[MD] Probability

Ham Priday hampday1 at verizon.net
Tue Jul 11 13:31:12 PDT 2006


Hi Platt --


> Thanks for the reference. Yes, there is much of what
> you say about Value that is compatible with the MOQ,
> especially this: " . . . valuistic experience (is) the
> essence of all awarenesss." and this: " . . . man's
> existence is value-oriented; he is a valuistic creature."
> But whereas you say Essence underlies reality,
> Pirisg says Quality not only underlies reality but,
> in essence, is reality.

You know my position on esthetic values, Platt, so I don't have to explain
why a value like Quality cannot be the primary source.  Yet, while we can't
experience the "uncreated" source directly, I've tried to show that its
"value" is what we all seek in life.  This is the equivalent of saying "we
want its essence for ourself."  In a metaphysical sense, Essence is the
object of our desire.  We sense its value incrementally or relationally in
the properties and qualities of an otherness we do not possess and make them
the "sensible" part of our experience.  At the same time, our intellect (the
cognizant function of the brain) integrates and logs these sensations as
specific "things" in memory, positioning them in an orderly space/time
system that correlates with everybody else's "reality".

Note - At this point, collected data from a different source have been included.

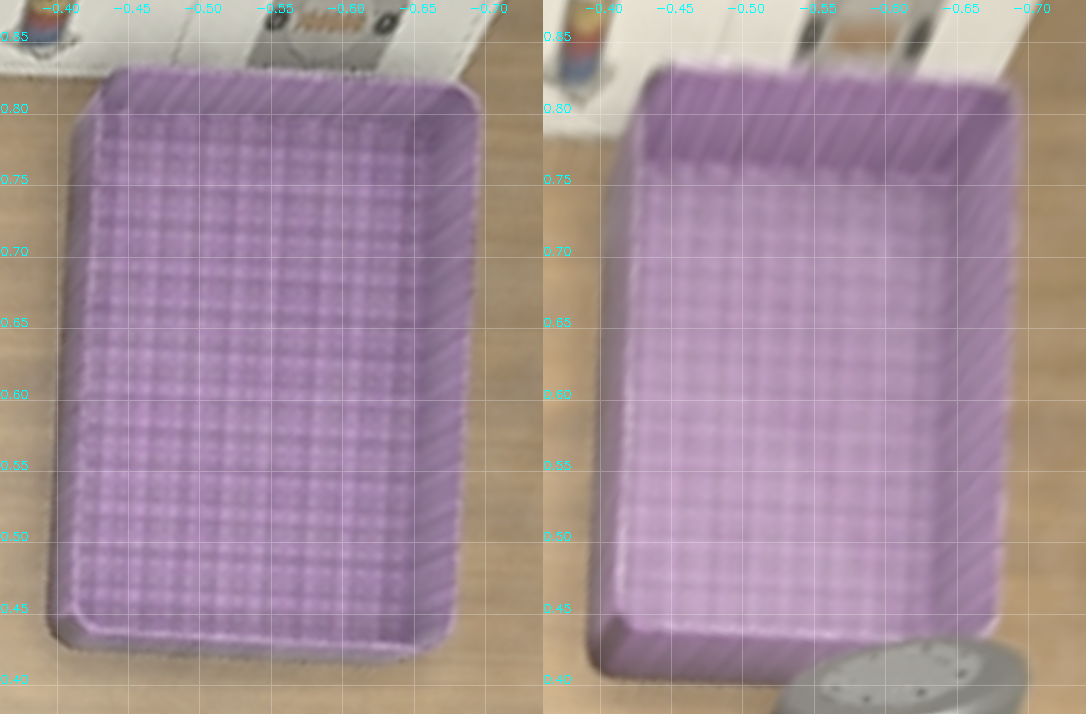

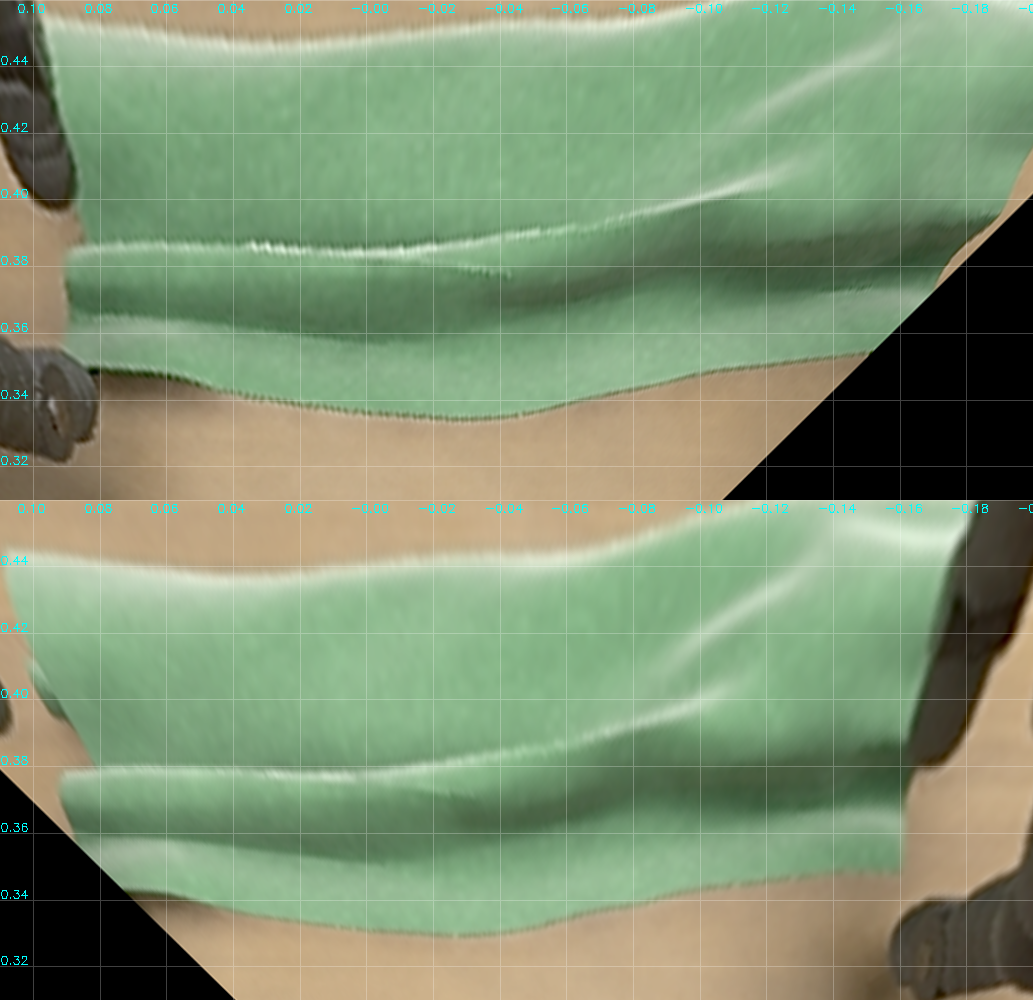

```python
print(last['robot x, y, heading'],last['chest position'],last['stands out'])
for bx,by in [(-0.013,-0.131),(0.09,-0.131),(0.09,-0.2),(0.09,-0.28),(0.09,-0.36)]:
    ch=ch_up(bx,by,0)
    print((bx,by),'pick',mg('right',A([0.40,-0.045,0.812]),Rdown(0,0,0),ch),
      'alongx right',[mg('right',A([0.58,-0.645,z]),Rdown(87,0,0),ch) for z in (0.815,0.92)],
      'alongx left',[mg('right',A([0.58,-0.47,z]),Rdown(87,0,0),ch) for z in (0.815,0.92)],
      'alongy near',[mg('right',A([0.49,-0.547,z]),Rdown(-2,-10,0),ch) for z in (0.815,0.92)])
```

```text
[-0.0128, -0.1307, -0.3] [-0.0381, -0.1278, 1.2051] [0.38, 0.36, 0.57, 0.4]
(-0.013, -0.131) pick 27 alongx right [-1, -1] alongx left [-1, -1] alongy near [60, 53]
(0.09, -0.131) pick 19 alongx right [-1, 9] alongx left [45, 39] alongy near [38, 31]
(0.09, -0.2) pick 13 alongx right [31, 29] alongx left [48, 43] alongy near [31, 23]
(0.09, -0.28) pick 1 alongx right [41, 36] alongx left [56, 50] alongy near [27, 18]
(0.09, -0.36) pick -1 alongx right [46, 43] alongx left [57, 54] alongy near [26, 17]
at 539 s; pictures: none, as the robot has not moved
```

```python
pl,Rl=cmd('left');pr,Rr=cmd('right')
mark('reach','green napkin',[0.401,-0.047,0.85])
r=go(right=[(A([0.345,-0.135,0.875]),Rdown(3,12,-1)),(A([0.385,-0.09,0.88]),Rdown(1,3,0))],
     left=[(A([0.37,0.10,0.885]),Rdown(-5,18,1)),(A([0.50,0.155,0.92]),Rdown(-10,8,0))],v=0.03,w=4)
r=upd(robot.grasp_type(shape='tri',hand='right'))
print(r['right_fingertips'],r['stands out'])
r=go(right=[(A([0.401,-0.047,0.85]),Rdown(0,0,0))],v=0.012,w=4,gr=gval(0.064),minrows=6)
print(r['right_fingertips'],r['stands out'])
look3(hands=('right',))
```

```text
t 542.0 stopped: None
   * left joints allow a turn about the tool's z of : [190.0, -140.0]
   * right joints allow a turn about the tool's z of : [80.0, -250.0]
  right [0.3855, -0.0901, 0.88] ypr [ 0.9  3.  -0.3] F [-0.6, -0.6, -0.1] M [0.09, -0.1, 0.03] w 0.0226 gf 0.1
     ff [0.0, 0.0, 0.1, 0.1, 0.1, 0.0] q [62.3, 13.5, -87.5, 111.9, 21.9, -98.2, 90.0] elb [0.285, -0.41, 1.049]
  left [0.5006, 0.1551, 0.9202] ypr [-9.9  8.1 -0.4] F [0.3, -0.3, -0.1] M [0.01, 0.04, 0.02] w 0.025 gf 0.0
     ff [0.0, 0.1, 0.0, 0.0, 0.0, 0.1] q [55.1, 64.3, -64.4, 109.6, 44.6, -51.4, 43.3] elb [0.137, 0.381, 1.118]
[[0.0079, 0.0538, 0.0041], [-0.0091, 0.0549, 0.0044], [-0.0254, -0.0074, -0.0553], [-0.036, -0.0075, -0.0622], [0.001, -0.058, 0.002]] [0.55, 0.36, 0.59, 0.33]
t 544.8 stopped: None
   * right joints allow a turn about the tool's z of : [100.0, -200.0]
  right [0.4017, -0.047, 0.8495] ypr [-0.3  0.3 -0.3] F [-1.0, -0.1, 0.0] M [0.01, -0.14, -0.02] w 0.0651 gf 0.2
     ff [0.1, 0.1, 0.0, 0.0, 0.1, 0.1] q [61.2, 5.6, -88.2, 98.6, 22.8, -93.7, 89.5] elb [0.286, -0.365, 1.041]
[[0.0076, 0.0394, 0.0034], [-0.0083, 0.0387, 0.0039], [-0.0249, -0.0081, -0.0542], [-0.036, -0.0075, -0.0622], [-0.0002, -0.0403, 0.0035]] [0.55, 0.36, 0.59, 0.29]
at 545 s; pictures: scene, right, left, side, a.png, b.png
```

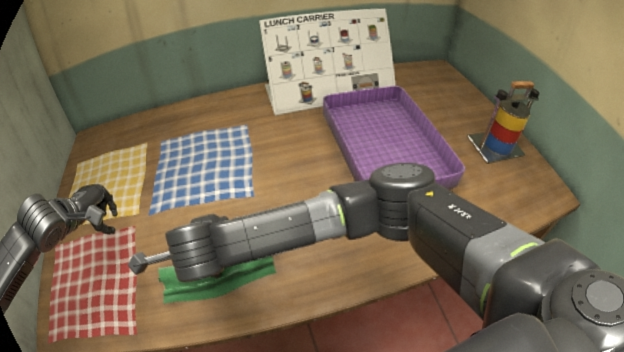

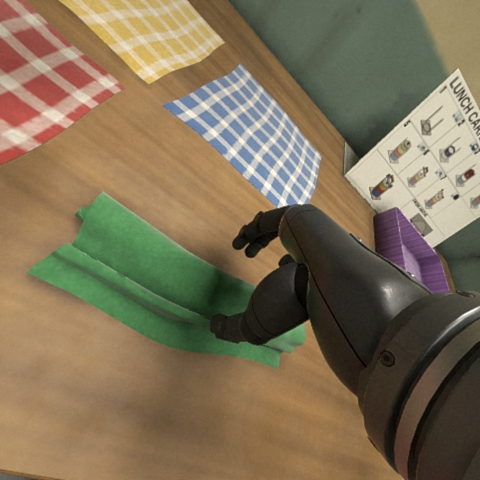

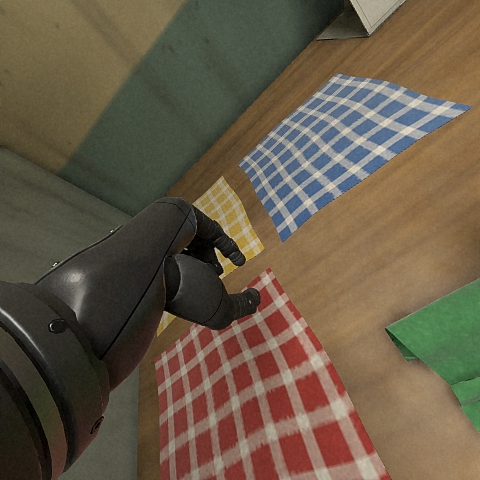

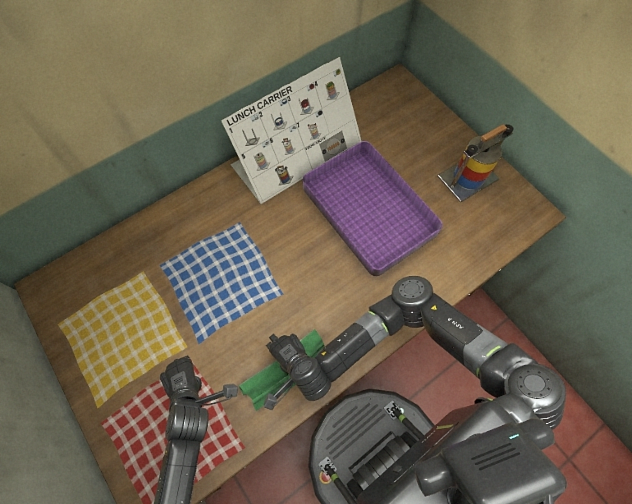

The form or "appearance" of reality as "being" is universal; otherwise we
couldn't communicate and co-function intelligently in a civilized world.
But the value of reality isn't its beingness, and this is where our
intellect deceives us.  The value we sense represents that which we do not
possess but can only apprehend as a differentiated otherness.  The human
brain takes these sense impressions (sensibilia) and constructs a
three-dimensional physical world out of them.  Inasmuch as every human brain
works essentially the same way, the world we create has universal
correspondence.  But the source of the self/other dichotomy that presents
objects and their relative values to the individual subject is neither an
object nor a value.  It is Absolute Essence.

[Platt]
> Also, nowhere in your essay did I detect your connecting
> values with morals which, of course, Pirsig does.  Finally,
> when you get to the "logic of double negation" I'm lost
> despite your valiant attempts in the past to enlighten me
> That's just one hurdle that for whatever reason I cannot leap.

No problem, Platt.  Negation is a hypothesis to explain the "self" as a
non-essence.
Because I maintain that Essence is absolute and immutable, it cannot
logically be divided into proprietary awareness(es).  A "level" or "pattern"
of Essence is an oxymoron.  I've concluded that self-awareness has no
essence of its own, that it is created as a negation of Absolute Essence,
and that it borrows the "beingness" of the other (its essential complement)
for its autonomous existence.

But, as some wise person has often said, I could be wrong.